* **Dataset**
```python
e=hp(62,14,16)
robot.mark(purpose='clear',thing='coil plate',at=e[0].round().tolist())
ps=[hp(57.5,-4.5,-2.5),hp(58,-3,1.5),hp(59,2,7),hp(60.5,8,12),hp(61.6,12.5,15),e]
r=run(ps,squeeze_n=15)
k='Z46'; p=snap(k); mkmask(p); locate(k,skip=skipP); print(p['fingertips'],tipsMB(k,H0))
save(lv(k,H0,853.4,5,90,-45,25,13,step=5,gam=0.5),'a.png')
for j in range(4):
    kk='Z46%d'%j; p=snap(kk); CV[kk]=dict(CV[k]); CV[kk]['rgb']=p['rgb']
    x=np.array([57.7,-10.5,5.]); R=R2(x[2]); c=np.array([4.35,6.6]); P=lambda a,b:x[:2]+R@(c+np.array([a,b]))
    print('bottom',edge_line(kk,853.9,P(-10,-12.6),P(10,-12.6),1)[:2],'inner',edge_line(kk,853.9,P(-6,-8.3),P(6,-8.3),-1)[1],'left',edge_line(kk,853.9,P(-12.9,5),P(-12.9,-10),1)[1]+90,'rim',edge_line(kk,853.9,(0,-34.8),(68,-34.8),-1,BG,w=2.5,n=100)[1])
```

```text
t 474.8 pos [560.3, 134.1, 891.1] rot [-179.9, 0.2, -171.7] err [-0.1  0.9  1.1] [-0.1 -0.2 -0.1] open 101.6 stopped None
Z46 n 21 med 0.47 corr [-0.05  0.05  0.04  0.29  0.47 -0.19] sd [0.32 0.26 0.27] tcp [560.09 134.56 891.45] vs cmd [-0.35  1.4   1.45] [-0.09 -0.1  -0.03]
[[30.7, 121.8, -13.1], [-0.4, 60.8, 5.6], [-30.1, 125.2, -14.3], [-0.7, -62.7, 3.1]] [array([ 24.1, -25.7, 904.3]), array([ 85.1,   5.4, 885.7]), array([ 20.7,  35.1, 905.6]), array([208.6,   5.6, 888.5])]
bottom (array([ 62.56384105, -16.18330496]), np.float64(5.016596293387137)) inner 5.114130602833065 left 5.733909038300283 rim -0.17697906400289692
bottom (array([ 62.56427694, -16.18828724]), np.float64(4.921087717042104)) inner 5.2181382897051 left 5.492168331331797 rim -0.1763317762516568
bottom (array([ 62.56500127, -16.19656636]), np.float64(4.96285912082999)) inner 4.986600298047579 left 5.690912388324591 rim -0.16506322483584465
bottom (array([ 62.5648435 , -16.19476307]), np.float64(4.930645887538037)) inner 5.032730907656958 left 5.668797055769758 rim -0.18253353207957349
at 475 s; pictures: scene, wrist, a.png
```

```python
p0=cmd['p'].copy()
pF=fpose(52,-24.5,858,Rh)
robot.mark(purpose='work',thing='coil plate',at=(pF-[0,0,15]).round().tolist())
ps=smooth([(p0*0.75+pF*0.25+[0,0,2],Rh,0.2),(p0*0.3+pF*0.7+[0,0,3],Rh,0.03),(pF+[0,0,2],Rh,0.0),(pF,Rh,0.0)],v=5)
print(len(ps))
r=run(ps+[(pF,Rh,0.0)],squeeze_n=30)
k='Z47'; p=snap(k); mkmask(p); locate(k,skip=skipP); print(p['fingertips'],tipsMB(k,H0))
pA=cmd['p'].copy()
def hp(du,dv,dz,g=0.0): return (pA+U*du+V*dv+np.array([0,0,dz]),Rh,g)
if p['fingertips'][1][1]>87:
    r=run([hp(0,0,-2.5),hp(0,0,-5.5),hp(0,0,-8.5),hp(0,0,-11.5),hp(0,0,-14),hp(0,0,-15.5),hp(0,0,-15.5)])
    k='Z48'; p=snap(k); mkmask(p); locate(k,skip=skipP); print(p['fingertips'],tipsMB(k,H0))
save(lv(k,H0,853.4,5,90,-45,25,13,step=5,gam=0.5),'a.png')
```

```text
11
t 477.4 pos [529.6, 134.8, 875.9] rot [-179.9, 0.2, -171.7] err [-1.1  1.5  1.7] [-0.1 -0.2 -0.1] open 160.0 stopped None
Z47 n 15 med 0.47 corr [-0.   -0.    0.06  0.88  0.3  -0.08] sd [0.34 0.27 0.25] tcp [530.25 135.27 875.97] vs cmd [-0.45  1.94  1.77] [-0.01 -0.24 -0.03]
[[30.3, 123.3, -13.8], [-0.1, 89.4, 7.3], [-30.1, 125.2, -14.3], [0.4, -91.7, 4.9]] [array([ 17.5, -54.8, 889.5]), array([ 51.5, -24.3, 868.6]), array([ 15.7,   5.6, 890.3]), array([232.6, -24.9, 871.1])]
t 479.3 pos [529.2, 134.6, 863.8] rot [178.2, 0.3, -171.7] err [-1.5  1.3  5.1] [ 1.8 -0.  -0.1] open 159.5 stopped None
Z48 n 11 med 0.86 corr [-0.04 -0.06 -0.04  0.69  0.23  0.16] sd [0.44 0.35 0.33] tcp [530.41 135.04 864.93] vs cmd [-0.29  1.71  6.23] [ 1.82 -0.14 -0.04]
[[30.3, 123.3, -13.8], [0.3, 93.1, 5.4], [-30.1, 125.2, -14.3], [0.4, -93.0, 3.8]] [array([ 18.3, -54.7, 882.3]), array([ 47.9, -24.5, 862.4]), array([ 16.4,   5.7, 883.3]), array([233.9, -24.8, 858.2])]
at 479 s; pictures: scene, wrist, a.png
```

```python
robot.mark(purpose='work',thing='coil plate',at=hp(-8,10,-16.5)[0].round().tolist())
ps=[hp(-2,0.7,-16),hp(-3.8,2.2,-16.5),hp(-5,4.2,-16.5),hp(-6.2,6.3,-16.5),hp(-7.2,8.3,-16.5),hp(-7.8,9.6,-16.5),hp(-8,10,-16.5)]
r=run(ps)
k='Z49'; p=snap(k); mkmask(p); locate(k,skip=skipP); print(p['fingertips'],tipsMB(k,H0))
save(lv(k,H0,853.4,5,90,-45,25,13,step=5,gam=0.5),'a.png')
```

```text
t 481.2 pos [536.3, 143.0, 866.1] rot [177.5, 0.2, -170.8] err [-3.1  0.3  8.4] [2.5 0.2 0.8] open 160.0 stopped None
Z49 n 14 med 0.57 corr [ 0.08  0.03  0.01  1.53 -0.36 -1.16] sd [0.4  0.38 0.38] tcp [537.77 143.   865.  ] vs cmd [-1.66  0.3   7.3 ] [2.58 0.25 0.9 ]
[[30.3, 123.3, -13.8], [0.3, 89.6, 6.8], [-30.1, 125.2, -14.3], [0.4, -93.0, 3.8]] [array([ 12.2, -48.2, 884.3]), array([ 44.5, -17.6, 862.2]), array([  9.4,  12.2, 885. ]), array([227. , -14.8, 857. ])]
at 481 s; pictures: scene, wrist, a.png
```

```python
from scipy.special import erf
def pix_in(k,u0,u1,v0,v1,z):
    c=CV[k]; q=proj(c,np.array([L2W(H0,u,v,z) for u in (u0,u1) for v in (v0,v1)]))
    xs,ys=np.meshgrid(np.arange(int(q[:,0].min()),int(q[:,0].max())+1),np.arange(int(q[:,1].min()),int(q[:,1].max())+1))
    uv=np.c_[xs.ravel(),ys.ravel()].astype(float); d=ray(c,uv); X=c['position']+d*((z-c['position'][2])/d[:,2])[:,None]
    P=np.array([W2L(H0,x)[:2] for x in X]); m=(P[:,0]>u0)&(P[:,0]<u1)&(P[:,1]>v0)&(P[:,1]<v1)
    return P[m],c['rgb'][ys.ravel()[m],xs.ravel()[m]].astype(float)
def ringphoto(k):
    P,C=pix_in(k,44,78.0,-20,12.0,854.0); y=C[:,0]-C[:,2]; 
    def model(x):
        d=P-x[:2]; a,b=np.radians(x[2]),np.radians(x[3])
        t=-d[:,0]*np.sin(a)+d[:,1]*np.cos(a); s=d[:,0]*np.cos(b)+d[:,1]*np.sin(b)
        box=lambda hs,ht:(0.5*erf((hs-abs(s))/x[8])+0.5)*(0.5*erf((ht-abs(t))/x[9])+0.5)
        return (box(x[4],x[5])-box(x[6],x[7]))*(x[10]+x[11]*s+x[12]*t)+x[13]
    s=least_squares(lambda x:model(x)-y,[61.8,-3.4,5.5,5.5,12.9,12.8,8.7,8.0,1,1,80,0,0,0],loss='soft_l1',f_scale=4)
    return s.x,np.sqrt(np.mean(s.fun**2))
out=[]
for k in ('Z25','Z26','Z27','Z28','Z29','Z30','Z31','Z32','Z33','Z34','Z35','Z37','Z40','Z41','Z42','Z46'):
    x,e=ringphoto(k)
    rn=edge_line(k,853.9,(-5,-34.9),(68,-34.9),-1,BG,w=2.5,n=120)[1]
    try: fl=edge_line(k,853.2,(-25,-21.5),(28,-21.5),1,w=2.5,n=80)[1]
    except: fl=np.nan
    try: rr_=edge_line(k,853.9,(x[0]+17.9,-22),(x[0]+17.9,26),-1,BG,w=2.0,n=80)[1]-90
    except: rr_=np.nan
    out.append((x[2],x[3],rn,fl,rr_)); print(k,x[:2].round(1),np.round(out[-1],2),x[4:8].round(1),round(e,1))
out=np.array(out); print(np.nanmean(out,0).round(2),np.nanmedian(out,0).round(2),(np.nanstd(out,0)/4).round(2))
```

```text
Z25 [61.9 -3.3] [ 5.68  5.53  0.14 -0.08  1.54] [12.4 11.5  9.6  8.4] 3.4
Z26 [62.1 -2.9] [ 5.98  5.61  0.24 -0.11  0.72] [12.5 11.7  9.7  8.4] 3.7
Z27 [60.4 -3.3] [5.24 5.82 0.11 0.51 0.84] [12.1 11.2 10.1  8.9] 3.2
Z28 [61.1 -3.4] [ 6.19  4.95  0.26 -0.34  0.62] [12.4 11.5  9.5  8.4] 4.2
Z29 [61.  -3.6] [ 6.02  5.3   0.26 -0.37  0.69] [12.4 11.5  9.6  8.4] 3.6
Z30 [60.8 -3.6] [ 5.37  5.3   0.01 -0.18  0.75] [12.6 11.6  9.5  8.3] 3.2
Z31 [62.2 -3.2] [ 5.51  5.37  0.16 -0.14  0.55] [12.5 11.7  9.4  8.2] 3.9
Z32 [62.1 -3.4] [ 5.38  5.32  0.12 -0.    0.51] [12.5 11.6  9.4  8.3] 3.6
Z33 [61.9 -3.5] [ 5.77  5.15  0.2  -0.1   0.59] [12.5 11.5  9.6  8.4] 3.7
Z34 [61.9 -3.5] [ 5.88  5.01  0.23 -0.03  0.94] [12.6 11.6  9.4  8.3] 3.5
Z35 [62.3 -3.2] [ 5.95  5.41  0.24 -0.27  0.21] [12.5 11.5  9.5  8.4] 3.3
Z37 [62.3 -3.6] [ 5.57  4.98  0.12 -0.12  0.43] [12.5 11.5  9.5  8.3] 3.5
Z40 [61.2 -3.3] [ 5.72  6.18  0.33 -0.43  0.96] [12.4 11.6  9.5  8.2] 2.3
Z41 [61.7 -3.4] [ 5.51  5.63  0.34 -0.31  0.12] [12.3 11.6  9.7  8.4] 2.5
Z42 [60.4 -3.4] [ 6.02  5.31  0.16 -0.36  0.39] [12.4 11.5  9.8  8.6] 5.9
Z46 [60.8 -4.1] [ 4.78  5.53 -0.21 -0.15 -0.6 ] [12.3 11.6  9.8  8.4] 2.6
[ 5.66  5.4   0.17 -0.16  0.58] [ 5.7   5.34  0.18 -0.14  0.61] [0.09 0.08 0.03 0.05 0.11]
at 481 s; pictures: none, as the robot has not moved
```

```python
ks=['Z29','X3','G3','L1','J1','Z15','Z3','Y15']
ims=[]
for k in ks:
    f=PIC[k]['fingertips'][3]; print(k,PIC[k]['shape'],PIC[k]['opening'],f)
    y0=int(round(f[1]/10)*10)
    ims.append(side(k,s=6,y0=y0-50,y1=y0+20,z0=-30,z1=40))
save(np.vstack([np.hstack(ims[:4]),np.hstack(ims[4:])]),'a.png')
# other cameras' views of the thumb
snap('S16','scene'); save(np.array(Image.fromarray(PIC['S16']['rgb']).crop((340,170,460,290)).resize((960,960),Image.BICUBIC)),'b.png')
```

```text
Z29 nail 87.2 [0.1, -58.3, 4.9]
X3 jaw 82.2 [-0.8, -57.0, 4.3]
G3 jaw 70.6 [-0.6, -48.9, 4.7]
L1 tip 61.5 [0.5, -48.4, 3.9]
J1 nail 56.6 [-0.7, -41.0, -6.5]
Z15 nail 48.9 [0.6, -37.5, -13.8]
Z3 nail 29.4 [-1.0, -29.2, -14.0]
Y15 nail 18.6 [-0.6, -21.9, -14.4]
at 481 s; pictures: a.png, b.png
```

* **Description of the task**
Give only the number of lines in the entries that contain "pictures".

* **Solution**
5